I hope the code makes the intention more clear, not less.
Terry
from twisted.internet.defer import CancelledError, Deferred
from twisted.python.failure import Failure
class ControllableDeferred2013(object):
'''A Deferred-like class that takes a regular Twisted Deferred and
provides a deferred that can be fired at will. If you have a regular
Twisted Deferred, you can produce a deferred you have more control over
by using your Deferred instance to make an instance of this class.

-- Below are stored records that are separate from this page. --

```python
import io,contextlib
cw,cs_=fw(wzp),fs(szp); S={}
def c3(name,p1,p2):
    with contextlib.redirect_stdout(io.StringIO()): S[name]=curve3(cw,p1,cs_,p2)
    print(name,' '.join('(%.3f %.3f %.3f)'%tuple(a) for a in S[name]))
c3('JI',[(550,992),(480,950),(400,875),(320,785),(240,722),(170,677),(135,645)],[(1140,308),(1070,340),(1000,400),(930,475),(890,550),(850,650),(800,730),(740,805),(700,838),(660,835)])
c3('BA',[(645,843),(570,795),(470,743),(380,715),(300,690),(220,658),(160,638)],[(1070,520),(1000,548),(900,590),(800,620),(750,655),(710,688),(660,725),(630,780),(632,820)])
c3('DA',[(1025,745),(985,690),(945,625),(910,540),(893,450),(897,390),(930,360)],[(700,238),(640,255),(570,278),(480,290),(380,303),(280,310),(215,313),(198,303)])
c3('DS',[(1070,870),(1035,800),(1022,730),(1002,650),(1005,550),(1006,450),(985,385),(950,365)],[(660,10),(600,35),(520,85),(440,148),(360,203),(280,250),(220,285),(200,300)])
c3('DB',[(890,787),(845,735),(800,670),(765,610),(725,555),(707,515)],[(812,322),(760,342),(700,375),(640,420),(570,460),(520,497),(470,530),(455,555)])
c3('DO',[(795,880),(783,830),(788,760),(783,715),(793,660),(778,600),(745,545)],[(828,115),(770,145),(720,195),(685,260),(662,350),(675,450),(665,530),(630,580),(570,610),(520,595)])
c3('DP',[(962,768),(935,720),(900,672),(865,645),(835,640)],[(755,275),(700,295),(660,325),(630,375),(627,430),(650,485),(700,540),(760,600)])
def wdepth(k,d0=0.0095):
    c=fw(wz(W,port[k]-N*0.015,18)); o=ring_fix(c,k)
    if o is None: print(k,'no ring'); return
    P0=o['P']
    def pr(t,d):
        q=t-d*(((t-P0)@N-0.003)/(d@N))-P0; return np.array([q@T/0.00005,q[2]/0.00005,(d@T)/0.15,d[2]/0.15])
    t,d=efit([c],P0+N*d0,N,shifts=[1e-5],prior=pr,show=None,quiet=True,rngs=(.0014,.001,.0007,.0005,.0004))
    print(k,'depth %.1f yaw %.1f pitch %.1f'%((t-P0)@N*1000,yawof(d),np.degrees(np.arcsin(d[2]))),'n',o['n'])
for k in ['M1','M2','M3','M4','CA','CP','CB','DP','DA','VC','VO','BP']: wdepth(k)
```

Any time you need to fire a ControllableDeferred2013 instance for any
reason, call its callback, errback or cancel method. It will fire
immediately with the value you provide and the original Deferred will
be cancelled.'''
def __init__(self, originalDeferred):
self._fired = False
self._originalDeferred = originalDeferred
self._newDeferred = Deferred()
for method in ('addBoth', 'addCallback', 'addCallbacks',
'addErrback',
'chainDeferred'):
setattr(self, method, getattr(self._newDeferred, method))
originalDeferred.addBoth(self._originalFired)
def _originalFired(self, result):
if not self._fired:
self._fired = True
self._originalDeferred.chainDeferred(self._newDeferred)
def cancel(self, value=None):
if not self._fired:
self._fired = True
self._newDeferred.errback(Failure(CancelledError(value)))
self._originalDeferred.cancel()
def callback(self, result=None):
if not self._fired:
self._fired = True
self._newDeferred.callback(result)
self._originalDeferred.cancel()
def errback(self, fail=None):
if not self._fired:
self._fired = True
self._newDeferred.errback(fail)
self._originalDeferred.cancel()
def pause(self):
self._newDeferred.pause()
self._originalDeferred.pause()
def unpause(self):
self._newDeferred.unpause()
self._originalDeferred.unpause()
# BTW, I posted the above code to
http://blogs.fluidinfo.com/terry/2013/06/20/yet-another-cancelable-twisted-deferred-class/as
well.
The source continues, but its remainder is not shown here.